Many vague clues are better than a few crystal-clear ones. Plant clues that may pay off far down the line, and encourage players to take notes. Let the larger picture emerge slowly.

Drop clues which may not move the investigation forwards, but will drop hints about the distant lands not yet visited, as a foreshadowing.

Occasionally restate older clues or NPC details so nothing essential fades from memory.

Since ship's stocks are handled by the NPC crew, if you want the ship to make a certain stop, you always have the option of stating "You don't have the range to do that with current supplies, you'll need to make a stop along the way to restock."

For the reference of the game master, here is a list of places where the Waverider visited.

Use clues to guide the players to them in any order you see fit. Sometimes, give them enough clues to have options.

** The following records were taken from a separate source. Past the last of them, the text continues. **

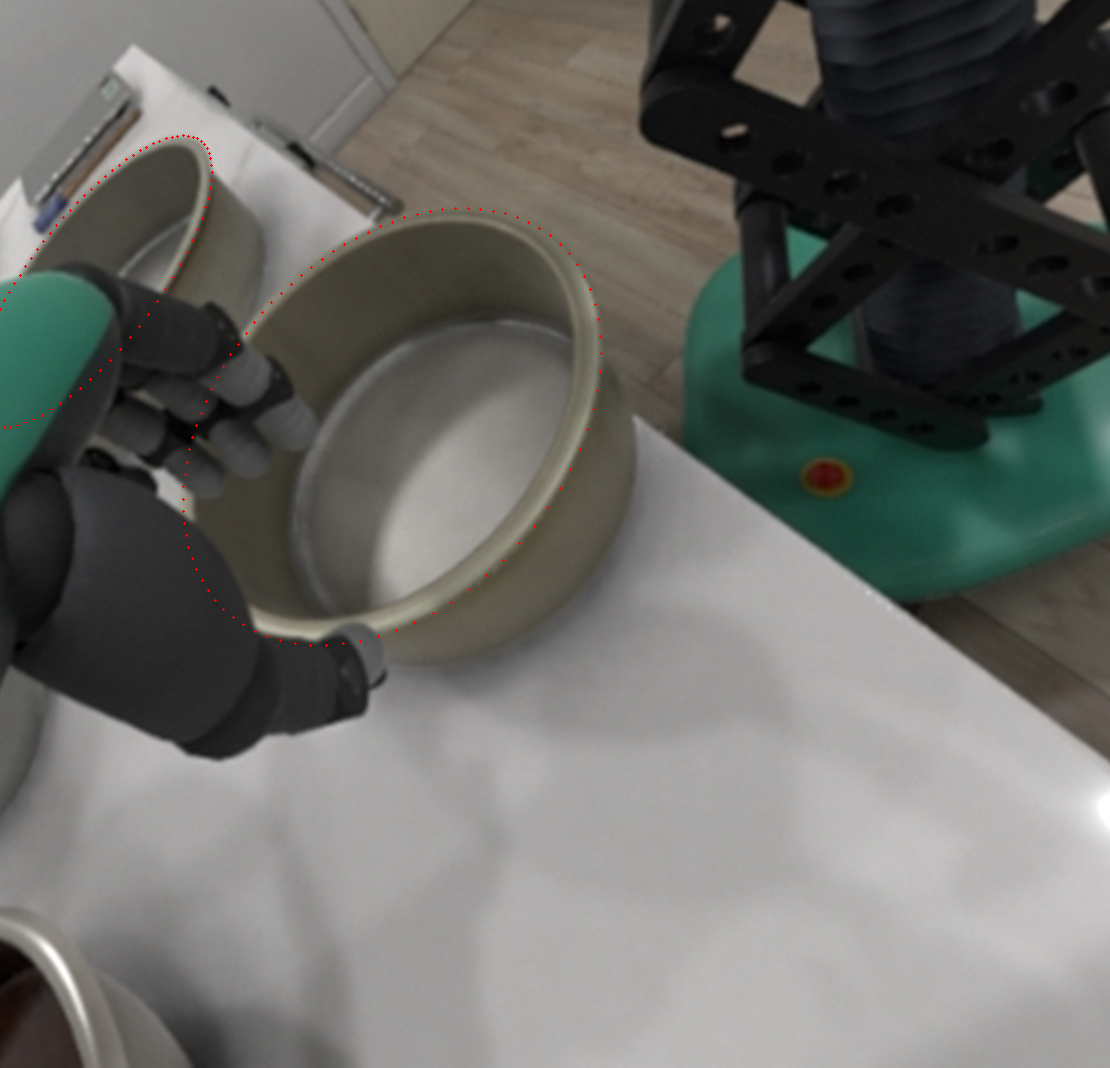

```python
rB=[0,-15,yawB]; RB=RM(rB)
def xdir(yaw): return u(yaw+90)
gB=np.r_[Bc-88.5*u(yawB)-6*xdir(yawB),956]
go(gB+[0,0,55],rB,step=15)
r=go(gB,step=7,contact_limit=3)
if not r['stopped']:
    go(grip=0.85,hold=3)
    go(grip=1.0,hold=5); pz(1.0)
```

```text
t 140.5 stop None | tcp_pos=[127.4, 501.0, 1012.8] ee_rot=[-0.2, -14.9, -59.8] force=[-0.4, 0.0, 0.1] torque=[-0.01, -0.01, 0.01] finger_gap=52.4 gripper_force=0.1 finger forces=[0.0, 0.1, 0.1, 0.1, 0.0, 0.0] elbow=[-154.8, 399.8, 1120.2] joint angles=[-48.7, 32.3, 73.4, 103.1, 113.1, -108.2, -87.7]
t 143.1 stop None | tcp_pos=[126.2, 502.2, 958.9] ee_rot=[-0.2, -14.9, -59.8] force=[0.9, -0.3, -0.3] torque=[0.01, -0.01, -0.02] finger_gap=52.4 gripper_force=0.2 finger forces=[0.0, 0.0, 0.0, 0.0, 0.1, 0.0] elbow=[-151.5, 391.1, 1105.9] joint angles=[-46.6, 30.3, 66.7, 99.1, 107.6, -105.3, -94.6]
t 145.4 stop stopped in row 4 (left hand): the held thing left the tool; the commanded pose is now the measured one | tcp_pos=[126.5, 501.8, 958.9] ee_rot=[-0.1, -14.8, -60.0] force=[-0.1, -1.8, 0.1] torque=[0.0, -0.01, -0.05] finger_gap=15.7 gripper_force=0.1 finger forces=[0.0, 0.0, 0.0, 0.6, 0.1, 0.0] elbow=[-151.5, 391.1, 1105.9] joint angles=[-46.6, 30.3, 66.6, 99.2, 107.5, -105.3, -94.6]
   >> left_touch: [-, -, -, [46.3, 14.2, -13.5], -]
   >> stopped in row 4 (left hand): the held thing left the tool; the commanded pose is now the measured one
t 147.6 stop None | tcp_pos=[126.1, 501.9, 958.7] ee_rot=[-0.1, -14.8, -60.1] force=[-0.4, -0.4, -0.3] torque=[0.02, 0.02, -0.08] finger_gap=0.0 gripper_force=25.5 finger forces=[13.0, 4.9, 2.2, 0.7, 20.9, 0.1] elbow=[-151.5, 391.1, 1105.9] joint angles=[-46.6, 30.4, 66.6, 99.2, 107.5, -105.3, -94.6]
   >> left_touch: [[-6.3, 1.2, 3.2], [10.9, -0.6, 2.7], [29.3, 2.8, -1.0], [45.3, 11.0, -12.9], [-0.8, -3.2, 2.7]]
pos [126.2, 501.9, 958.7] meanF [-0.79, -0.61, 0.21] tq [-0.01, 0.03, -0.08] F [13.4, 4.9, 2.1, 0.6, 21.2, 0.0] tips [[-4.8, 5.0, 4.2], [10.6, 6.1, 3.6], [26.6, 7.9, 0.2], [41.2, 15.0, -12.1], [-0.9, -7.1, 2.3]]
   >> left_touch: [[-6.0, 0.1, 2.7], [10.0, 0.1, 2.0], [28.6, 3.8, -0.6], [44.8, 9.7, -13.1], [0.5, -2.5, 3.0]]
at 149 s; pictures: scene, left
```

Using Character Backgrounds

Every major character in this campaign carries a heavy personal history. Many are damaged people who rebuilt themselves in strange ways. These backgrounds are rich with emotional hooks and roleplaying opportunities. Read them carefully, and bring at least one character’s past into focus each session. Small reminders, recurring motifs, or a callback to a moment from their history can make the world feel inhabited and personal.

Do not overuse this. Not everyone needs a spotlight every session. One or two meaningful beats per session is enough.

This is a dark world, and characters come from dark places, but the Blue Marlin should remain a place of warmth and safety. Include light moments, friendships, jokes, small celebrations, so the Blue Marlin feels like a mental anchor for both NPCs and players.

Crew Additions

This is not meant to be a “collect them all” campaign. A few new crew members will join over time, but not many. Make each addition memorable, and make their arrival matter.

The World

Before the crew reaches any location, review the description. When they arrive, lean into the unique details of that place. Give every landfall its own tone and texture. The players should constantly feel, “We’re not in Kansas anymore.”

Side Stories

Many locations will have side stories. These are minor sidetracks the players can explore, opportunities to drop in minor clues or foreshadowing, ways to put specific characters in the spotlight and so on. They are optional distractions to put flavor to locations and to make the world fuller.

Recurring NPCs

These are memorable NPCs you can drop into the campaign as you see fit. Some helpful, some funny, some annoying, some problematic, and some all of it.

These add a sense of world persistence to a campaign which moves all over the world. Try to keep them alive, even the enemies.

Player Agency

Always remember the golden rule: The world is incomplete until the players touch it.

World building is collaboration.

As a Game Master, think of player additions as plausibility tests rather than disruptions. When a player introduces a detail that has not been established, you are not being asked to surrender control of the world, but to quickly judge whether that detail fits the place, moment and tone. If the group is walking through a busy street, a player tossing a coin to a street bard makes the world richer and costs nothing, so the bard exists. If the same action happens in an abandoned ruin or a frozen wilderness, you simply say there is no bard here. Saying yes when it makes sense and no when it does not preserves coherence while still inviting players to help build the world, and that balance is what keeps agency and tone aligned.

General

Content Warning

This campaign contains adult and frightening themes. Heroica is a dark world and terrible things happen in it. Speak openly with your players before you begin. Make it clear that anyone can signal discomfort at any time and that the game will pause when needed.

If something becomes too much there are two common ways to handle it. You can fade out by acknowledging that something bad happened without describing it. Or you can avoid naming the event entirely and simply state that a someone has endured terrible experiences and leave it there.

With trust and flexibility the crew of the Blue Marlin will take the players on a journey worth remembering.